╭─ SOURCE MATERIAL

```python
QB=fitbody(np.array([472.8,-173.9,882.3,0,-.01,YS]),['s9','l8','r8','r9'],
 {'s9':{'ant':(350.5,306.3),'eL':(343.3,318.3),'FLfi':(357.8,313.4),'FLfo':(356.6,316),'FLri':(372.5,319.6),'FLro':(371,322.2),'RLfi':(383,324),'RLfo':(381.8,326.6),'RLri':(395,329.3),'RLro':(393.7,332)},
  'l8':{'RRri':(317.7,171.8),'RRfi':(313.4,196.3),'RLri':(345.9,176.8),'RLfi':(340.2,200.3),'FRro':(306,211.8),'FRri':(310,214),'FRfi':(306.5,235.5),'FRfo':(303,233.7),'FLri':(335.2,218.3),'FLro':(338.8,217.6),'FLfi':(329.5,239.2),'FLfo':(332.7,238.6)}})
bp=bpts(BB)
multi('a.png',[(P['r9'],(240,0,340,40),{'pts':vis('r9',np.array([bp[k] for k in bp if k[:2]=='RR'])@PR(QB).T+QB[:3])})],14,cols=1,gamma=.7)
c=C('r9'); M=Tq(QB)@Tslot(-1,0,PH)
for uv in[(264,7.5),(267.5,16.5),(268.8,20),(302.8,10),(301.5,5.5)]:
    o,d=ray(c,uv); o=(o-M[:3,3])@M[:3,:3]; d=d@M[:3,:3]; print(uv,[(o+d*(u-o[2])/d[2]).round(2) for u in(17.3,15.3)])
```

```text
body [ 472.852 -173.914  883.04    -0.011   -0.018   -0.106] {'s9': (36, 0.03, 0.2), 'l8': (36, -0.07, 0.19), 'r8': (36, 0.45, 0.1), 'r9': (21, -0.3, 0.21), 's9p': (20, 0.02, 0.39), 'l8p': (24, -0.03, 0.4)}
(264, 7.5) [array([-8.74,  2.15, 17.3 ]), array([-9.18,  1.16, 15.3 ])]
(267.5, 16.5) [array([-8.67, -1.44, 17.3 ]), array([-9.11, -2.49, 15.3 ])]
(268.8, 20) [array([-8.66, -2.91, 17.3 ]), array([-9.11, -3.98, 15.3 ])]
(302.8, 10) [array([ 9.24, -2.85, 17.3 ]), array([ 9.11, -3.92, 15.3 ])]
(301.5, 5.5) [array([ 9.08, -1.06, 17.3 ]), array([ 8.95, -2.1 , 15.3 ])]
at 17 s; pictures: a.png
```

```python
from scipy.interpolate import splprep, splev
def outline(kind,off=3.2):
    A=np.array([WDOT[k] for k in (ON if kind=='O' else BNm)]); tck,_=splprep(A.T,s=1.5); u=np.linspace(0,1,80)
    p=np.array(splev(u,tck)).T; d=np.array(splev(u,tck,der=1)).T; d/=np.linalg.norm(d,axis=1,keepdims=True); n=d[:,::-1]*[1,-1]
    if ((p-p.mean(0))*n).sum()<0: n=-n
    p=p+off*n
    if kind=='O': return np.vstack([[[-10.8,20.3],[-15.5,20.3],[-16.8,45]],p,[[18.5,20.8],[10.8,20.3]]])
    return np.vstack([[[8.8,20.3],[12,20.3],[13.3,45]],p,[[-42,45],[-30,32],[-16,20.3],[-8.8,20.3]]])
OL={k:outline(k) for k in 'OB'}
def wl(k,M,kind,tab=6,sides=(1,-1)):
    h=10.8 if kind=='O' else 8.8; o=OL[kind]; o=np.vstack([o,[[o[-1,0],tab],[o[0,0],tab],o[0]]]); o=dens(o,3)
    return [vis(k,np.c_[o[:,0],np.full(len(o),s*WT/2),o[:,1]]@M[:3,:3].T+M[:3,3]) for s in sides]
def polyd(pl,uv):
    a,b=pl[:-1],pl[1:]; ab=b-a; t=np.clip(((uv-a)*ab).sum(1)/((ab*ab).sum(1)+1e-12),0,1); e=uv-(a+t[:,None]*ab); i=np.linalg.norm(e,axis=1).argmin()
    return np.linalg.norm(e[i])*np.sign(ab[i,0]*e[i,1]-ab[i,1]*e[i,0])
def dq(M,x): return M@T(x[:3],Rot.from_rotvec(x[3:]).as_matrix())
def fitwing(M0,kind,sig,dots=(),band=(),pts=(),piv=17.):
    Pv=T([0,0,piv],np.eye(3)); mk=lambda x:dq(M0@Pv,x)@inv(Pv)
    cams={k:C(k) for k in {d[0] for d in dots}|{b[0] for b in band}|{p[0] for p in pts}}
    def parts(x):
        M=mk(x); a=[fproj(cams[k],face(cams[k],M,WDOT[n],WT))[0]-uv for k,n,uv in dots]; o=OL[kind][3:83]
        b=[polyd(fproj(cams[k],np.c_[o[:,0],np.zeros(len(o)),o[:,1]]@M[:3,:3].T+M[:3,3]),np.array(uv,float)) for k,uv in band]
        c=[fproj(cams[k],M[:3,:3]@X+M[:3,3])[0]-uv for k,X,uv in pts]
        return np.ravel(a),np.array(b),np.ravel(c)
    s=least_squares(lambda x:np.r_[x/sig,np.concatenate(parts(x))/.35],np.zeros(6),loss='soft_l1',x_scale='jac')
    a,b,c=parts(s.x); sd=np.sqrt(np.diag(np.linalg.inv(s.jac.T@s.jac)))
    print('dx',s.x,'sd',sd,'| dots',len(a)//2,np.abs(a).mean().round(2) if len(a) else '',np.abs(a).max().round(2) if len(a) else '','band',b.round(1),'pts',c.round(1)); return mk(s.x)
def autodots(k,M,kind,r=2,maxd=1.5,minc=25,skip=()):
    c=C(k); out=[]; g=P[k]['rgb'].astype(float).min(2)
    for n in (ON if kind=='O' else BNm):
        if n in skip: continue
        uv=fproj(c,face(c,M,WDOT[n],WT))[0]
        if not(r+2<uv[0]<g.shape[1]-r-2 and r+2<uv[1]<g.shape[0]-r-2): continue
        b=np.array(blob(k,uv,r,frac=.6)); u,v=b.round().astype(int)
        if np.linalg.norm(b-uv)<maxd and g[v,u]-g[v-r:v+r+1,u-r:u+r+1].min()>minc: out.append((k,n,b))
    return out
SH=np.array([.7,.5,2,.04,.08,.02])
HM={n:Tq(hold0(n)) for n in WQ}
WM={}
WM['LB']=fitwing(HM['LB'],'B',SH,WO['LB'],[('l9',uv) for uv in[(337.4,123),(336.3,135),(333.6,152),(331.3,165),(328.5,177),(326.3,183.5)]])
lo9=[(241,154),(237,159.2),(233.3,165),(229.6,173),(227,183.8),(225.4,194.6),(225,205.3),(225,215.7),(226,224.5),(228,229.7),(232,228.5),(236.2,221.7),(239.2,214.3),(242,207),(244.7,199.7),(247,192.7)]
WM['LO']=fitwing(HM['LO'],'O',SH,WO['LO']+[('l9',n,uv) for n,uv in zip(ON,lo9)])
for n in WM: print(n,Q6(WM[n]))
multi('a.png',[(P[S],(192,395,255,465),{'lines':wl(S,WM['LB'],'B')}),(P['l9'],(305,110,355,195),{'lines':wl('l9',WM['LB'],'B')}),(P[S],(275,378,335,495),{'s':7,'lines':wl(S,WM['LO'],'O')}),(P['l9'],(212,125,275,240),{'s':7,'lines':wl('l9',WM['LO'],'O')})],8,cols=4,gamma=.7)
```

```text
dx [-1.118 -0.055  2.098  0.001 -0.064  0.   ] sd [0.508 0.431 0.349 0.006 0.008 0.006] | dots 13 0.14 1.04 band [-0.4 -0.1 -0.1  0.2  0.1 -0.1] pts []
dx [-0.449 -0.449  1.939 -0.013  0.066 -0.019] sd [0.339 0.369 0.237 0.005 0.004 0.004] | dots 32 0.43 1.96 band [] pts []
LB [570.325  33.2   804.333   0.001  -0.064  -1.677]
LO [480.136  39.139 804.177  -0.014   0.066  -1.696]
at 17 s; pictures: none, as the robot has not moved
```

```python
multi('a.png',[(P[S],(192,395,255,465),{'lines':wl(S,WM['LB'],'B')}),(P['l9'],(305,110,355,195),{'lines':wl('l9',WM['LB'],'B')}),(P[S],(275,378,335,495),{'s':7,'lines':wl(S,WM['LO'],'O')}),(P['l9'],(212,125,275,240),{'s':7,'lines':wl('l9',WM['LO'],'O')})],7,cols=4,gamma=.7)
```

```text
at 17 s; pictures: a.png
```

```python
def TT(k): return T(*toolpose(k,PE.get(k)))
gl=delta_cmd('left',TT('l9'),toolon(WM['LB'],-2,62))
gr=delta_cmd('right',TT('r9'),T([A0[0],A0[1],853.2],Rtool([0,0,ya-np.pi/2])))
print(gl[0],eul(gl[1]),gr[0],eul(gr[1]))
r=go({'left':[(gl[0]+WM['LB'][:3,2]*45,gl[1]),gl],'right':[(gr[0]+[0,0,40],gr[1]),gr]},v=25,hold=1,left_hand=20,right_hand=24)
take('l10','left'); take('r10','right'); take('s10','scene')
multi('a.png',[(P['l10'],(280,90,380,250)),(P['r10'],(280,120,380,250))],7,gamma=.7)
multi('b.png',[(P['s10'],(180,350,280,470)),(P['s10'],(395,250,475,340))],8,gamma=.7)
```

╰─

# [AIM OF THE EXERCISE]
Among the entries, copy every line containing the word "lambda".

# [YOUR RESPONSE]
    Pv=T([0,0,piv],np.eye(3)); mk=lambda x:dq(M0@Pv,x)@inv(Pv)
    s=least_squares(lambda x:np.r_[x/sig,np.concatenate(parts(x))/.35],np.zeros(6),loss='soft_l1',x_scale='jac')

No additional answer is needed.